The method can also include removing the photo resist layer and a portion of the metallic layer on the top surface of the side shield.

In another example embodiment, a method is provided. The method can include depositing a metallic layer over a side shield. The side shield can form a trench through a portion of the side shield. In some instances, the metallic layer comprises Ruthenium and includes a thickness of between 200-400 Angstroms (A).

The method can also include depositing an oxide insulator layer over a top surface of the side shield and a first side of the trench formed in the side shield via a tilted deposition incident angle. In some instances, the oxide insulator layer comprises a thickness of between 50-510 A. In some instances, the insulator layer comprises any of aluminum oxide (Al2O3), silicon dioxide (SiO2), and tantalum pentoxide (Ta2O5).

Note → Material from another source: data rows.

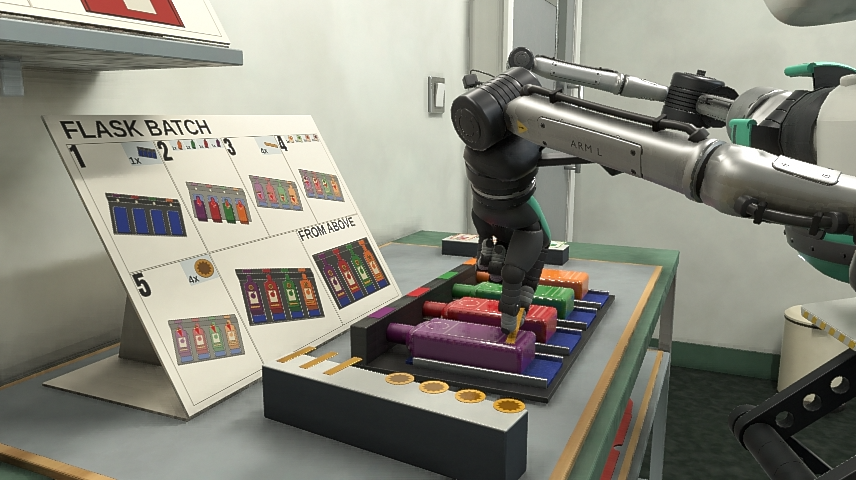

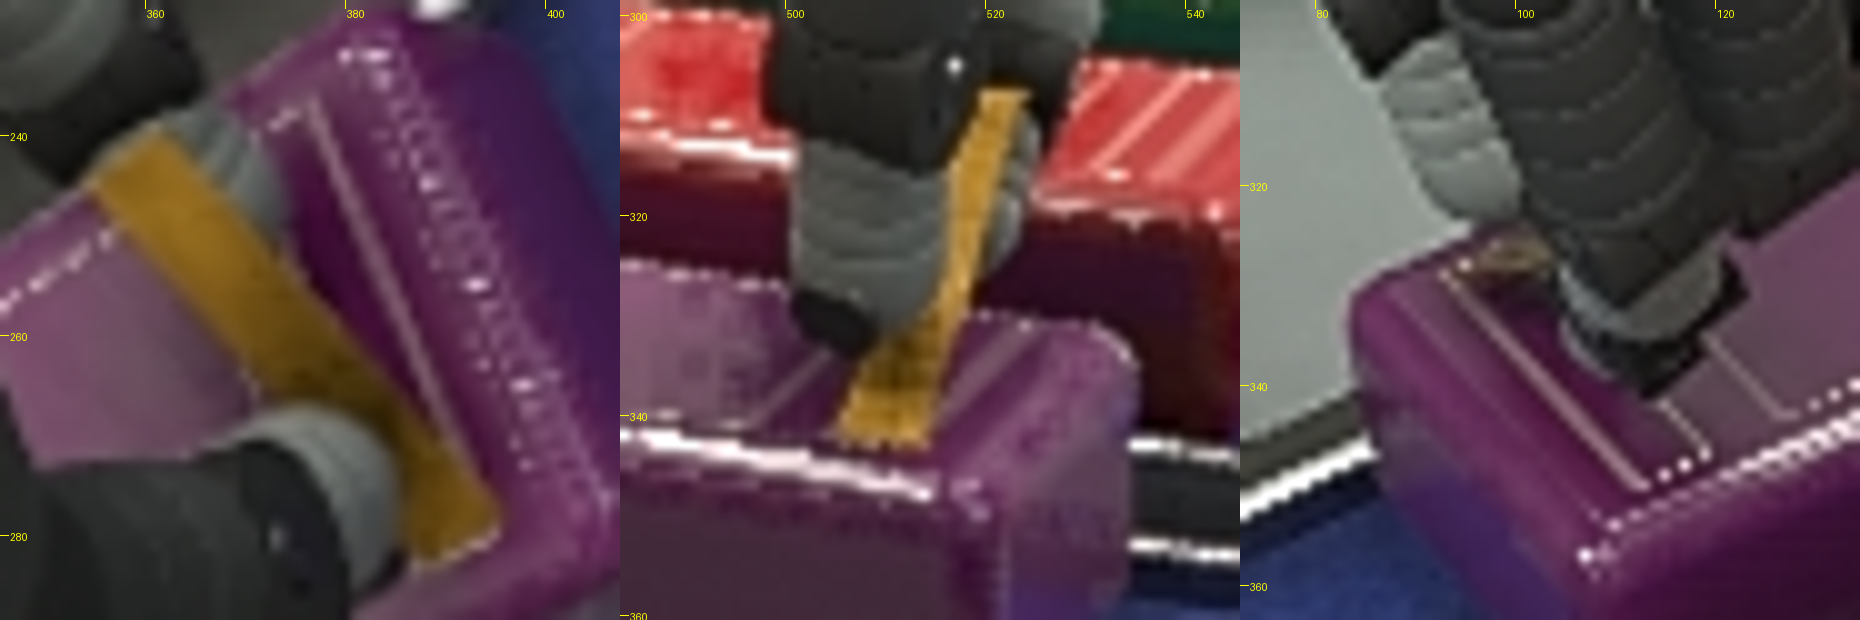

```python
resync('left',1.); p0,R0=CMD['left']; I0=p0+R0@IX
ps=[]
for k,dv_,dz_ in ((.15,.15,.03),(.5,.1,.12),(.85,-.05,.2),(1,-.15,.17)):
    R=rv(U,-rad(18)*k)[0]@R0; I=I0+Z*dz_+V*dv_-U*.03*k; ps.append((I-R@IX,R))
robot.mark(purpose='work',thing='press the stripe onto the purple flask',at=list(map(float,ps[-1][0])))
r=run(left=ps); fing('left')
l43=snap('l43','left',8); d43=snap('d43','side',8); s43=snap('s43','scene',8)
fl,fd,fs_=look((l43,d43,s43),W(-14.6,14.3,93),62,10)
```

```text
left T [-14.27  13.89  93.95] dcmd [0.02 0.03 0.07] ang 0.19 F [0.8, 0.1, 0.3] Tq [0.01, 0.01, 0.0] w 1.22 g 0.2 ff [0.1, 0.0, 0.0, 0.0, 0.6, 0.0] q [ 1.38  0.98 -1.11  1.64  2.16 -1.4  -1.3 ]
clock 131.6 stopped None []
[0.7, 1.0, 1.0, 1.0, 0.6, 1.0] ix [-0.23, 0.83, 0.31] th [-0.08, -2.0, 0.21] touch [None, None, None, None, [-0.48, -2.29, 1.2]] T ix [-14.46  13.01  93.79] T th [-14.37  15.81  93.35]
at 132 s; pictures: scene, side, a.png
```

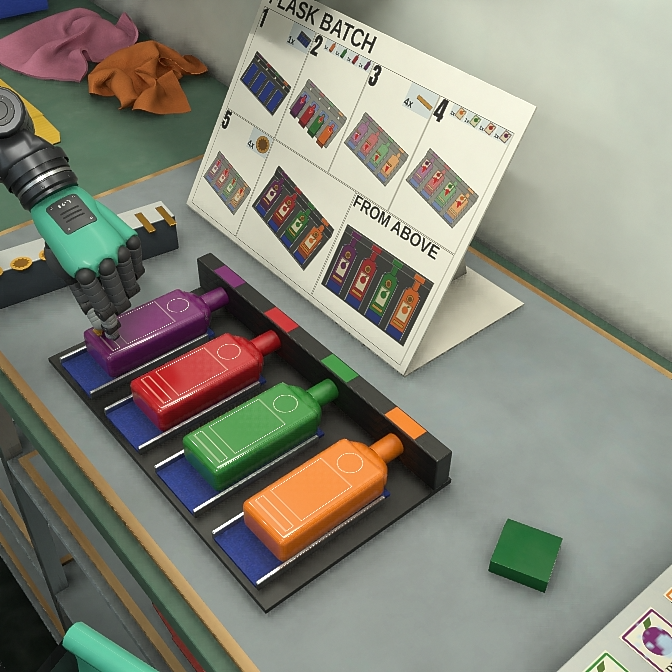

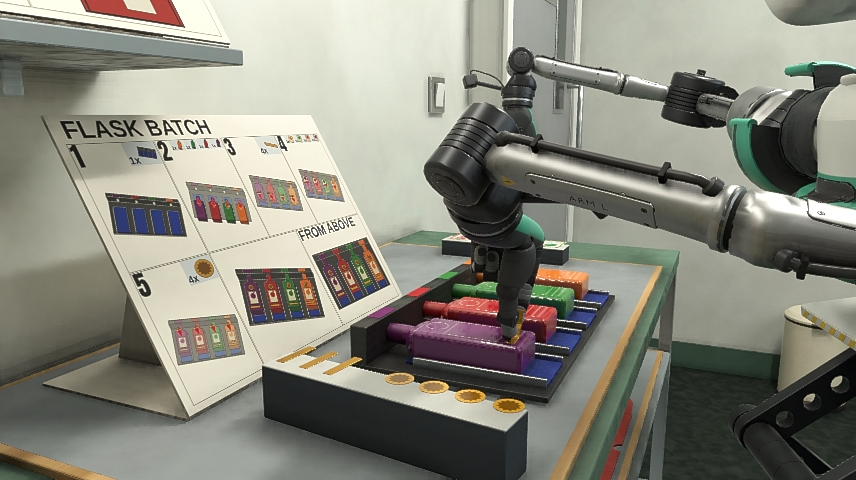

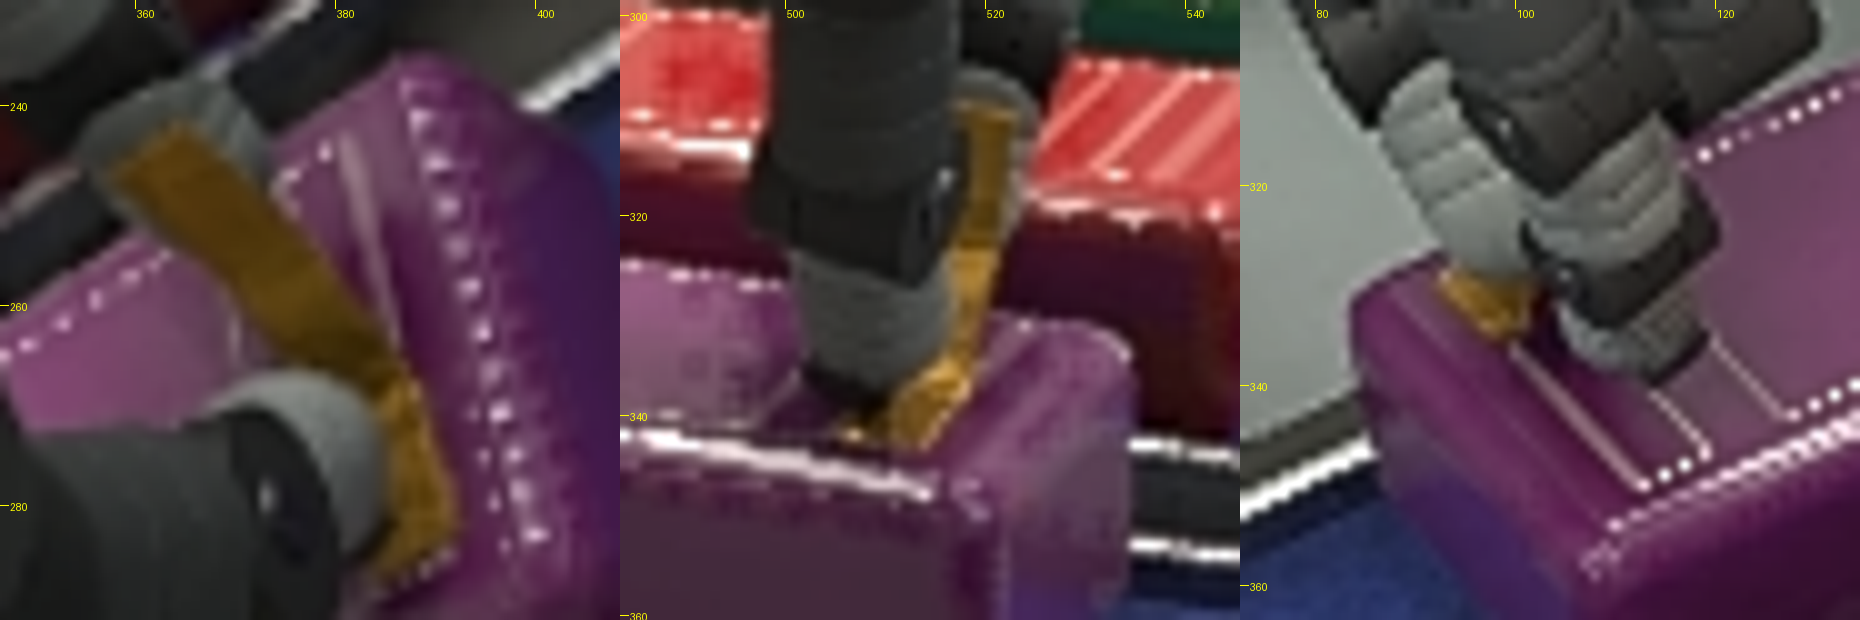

The method can also include patterning the write head over a portion of the oxide insulator layer. In some instances, patterning the write head includes depositing a photo resist layer. In some instances, patterning the write head further includes performing any of a wet etch, RIE, or an IBE process to clean the oxide insulator layer and to expose the portion of the metallic layer for main pole electroplating. The method can also include electroplating a main pole over a portion of the oxide insulator layer and the trench. The main pole can be in contact with the metallic layer at a base portion and a second side of the trench. The method can also include removing a portion of the metallic layer on the top surface of the side shield.

Other features and advantages of embodiments of the present invention will be apparent from the accompanying drawings and from the detailed description that follows.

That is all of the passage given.